Elliott se mit à rire, Matthew le suivant rapidement. Il se sentait vraiment à l'aise avec lui. Comme sur la plage, parler avec lui se révélait être facile à faire. Ils parlèrent études, boulot, famille, ... ils apprirent à se connaître et se découvraient au fur et à mesure de nouveaux points communs. C'était pour ça que Matthew était venu en Floride. Exactement pour ce genre de rencontre.
« Et niveau amour ? »
Ainsi, ils attaquaient enfin la partie dont Matthew aimait le moins parler.
« Personne, répondit-il en espérant ne pas paraître mal-à-l'aise.
– Vraiment ? Bon, en même temps avec tes études, tu n'as dû avoir tellement de temps pour sortir et faire des rencontres.

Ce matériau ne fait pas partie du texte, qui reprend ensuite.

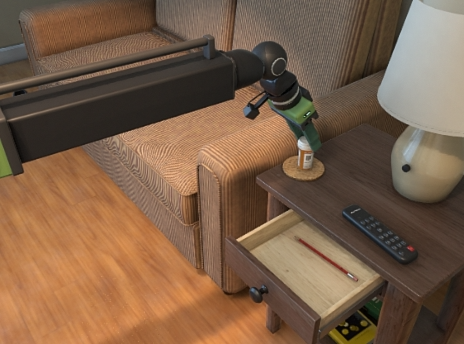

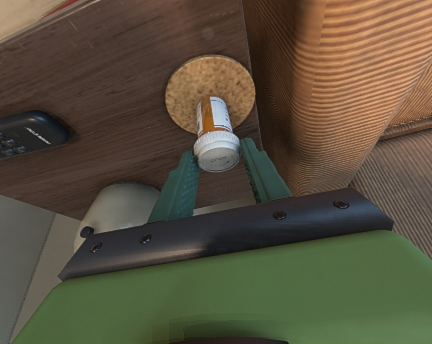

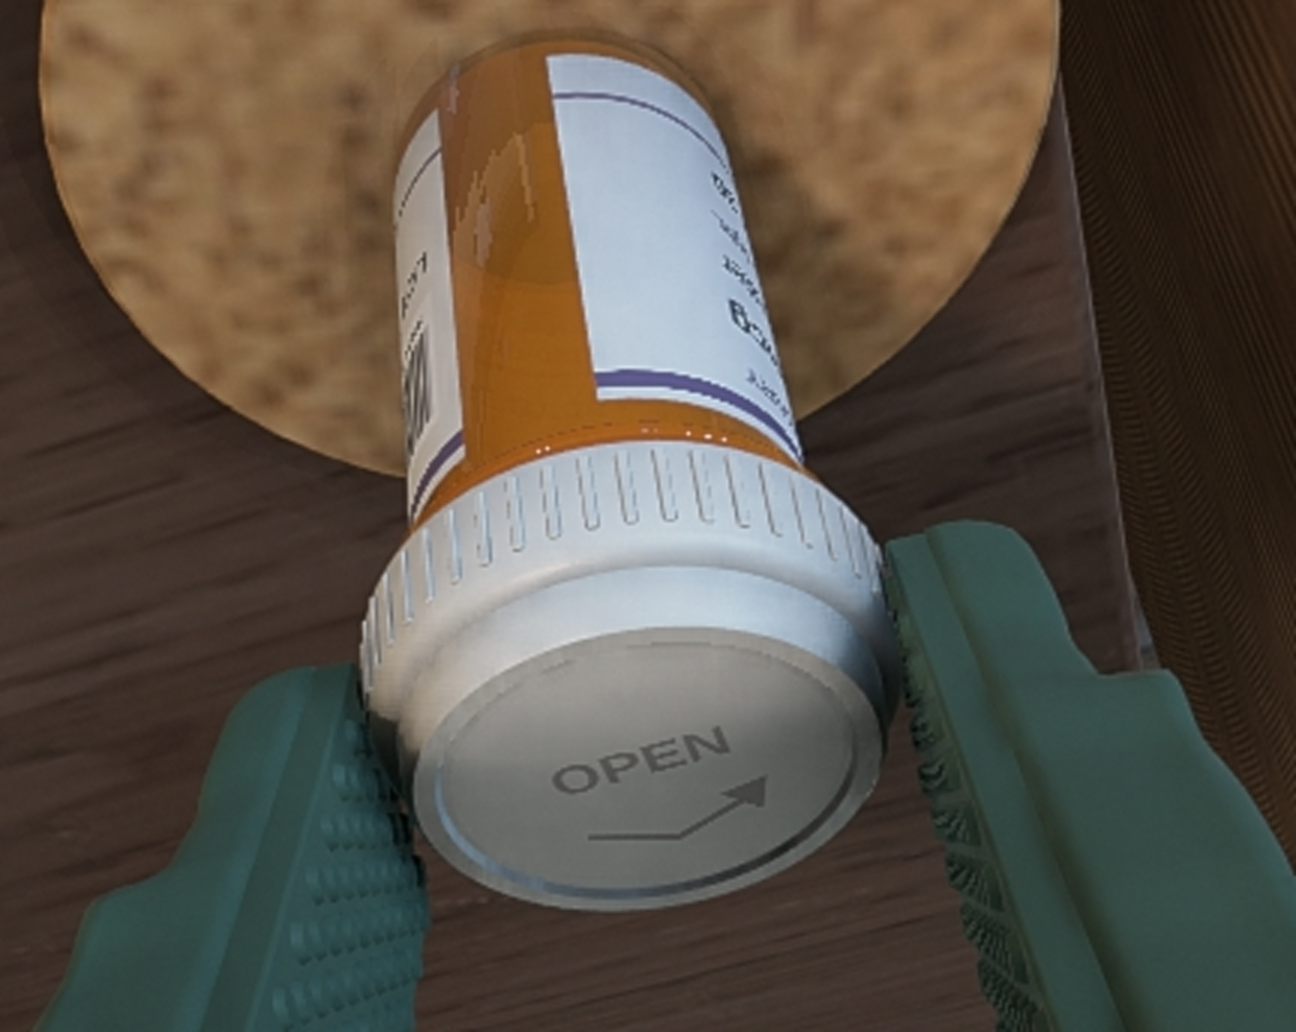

– C'est exactement ça ! s'exclama vivement Matthew. Tu es le premier à comprendre ça ! Ma famille me rabâche sans cesse les oreilles que ce n'est pas sain pour moi de ne toujours pas être en couple.
– Les études sont plus importantes, c'est normal. Puis, qui sait, tu rencontreras peut-être la personne qu'il te faut lorsque tu ne t'y attendras le moins ... en vacances par exemple. »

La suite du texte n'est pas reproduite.